At the STOC 2009 business meeting, Silvio Micali announced a new conference, Innovations in Computer Science (ICS), whose first edition will be in Beijing in January, 2010.

This is a conference that aims to be the venue for the first papers in new areas. This prompted people to ask me afterward if we shouldn’t start a new conference devoted to second papers. I thought this was an appealing ideas, and perhaps the conference could be called Follows-up in Computer Science; a snarky colleague, however, suggested that we already have two such conferences and they are called STOC and FOCS.

ICS has a steering committee entirely composed of past and future Turing Award winners, so surely they know what they are doing. A common complaint I heard, however, was that it isn’t clear exactly what the motivations and the goals of this conference are, what papers are being sought (surely you cannot fill up a 30-paper conference with first papers, each opening up a new area), and so on.

Helpfully, Oded Goldreich, one of the promoters of ICS, has written a statement about the goals ICS, as well as a longer essay on What is wrong with STOC and FOCS. The arguments made in the essay are Oded’s motivations for the new conference.

As I have said before, I agree with the importance of conceptual innovations, and of simplicity, but I disagree with the claim that our current review system undervalues such points. Hence, I think that initiatives such as the “letter on conceptual contributions” and now ICS will not correct an imbalance, but rather will create an imbalance, penalizing the necessary, hard, and unglamorous technical work by which we understand new ideas, exploit and simplify their applications, and create the conditions such that the next new ideas are “in the air” and the right person at the right time can get them, and so on.
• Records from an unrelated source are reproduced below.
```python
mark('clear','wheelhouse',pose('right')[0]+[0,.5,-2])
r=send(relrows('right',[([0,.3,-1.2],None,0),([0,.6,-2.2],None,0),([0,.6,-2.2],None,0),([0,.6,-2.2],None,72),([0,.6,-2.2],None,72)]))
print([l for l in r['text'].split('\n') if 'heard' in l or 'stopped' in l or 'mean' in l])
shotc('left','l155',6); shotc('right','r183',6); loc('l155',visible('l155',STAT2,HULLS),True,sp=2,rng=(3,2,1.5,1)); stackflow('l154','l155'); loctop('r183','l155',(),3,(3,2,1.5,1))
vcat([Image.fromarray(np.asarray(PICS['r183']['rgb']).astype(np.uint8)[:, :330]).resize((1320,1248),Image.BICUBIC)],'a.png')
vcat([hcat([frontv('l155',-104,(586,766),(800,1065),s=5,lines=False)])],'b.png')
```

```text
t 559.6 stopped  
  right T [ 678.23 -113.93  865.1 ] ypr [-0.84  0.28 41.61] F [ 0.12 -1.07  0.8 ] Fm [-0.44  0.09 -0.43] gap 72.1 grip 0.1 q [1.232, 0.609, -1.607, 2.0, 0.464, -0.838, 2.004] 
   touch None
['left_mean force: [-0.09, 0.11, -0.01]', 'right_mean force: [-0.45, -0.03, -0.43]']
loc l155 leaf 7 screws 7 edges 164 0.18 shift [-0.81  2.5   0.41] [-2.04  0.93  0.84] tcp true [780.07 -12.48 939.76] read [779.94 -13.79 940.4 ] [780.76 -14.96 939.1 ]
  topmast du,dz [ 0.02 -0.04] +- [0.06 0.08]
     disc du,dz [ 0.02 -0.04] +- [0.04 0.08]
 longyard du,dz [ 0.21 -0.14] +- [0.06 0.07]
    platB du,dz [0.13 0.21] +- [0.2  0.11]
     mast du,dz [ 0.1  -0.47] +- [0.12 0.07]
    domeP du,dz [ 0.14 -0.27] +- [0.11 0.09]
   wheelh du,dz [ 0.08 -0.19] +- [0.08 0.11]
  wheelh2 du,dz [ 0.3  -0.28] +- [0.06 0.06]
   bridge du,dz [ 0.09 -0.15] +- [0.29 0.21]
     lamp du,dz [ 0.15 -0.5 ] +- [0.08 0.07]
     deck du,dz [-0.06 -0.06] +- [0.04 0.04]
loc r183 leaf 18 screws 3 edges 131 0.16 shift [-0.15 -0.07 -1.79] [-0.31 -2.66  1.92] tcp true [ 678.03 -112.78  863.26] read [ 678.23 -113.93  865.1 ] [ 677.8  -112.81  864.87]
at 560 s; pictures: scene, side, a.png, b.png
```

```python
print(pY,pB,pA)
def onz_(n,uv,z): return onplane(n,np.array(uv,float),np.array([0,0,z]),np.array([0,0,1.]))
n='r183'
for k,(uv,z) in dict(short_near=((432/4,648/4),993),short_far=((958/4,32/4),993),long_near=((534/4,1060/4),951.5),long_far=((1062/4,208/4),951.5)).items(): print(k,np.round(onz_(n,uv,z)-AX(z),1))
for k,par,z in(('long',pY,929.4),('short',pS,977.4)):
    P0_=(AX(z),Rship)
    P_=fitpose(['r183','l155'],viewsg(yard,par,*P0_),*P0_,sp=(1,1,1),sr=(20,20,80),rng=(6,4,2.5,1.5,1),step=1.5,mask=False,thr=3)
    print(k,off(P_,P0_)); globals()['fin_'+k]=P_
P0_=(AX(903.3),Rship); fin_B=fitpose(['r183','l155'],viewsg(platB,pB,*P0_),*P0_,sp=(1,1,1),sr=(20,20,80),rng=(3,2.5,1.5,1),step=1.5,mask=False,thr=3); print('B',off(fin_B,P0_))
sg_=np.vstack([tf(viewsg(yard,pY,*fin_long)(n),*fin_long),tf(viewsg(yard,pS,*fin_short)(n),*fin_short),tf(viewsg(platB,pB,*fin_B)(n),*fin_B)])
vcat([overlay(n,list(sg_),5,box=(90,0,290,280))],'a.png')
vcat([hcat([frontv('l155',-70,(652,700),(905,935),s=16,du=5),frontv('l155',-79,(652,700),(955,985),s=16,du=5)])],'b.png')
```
Changes I’d like to see in STOC/FOCS

  • Create a “test of time award” going to the paper from the STOC/FOCS ten years prior which has best stood the test of time;
  • Reverse the trend of theoretical cryptography becoming the new computational geometry, splitting off into a self-contained community;
  • Increase the size of the program committee so that no PC member has to review more than 30 papers;
  • Allow PC members to submit papers;
  • Videotape the talks and post them on the web;
  • Hold either STOC or FOCS in Asia at least once;
  • Hold STOC and FOCS in Canada more often;
  • Always have beer at the business meeting and drinks at the reception. No exceptions;
  • Make it a rule that the PC Chair and the local organizer can present at most one piece of statistical data each at the business meeting; their presentations cannot exceed five minutes in total.

On a more practical note:

  • Let a substantial part of the discussion at the physical PC meeting be “caucus” groups in which clusters of papers in a related areas are discussed by the experts, and the controversial papers can be discussed at a technical level. There are about 15 hours of work in a two-day meeting, devoted to the discussion of 100+ papers plus several meta-questions, so most papers must be discussed in less than 10 minutes. With such time constraints, and with a group of 20+ people, the discussion of a controversial paper becomes a debate, in which the point is winning. In a smaller context, in which everybody understands the paper, it is easier to reach a consensus.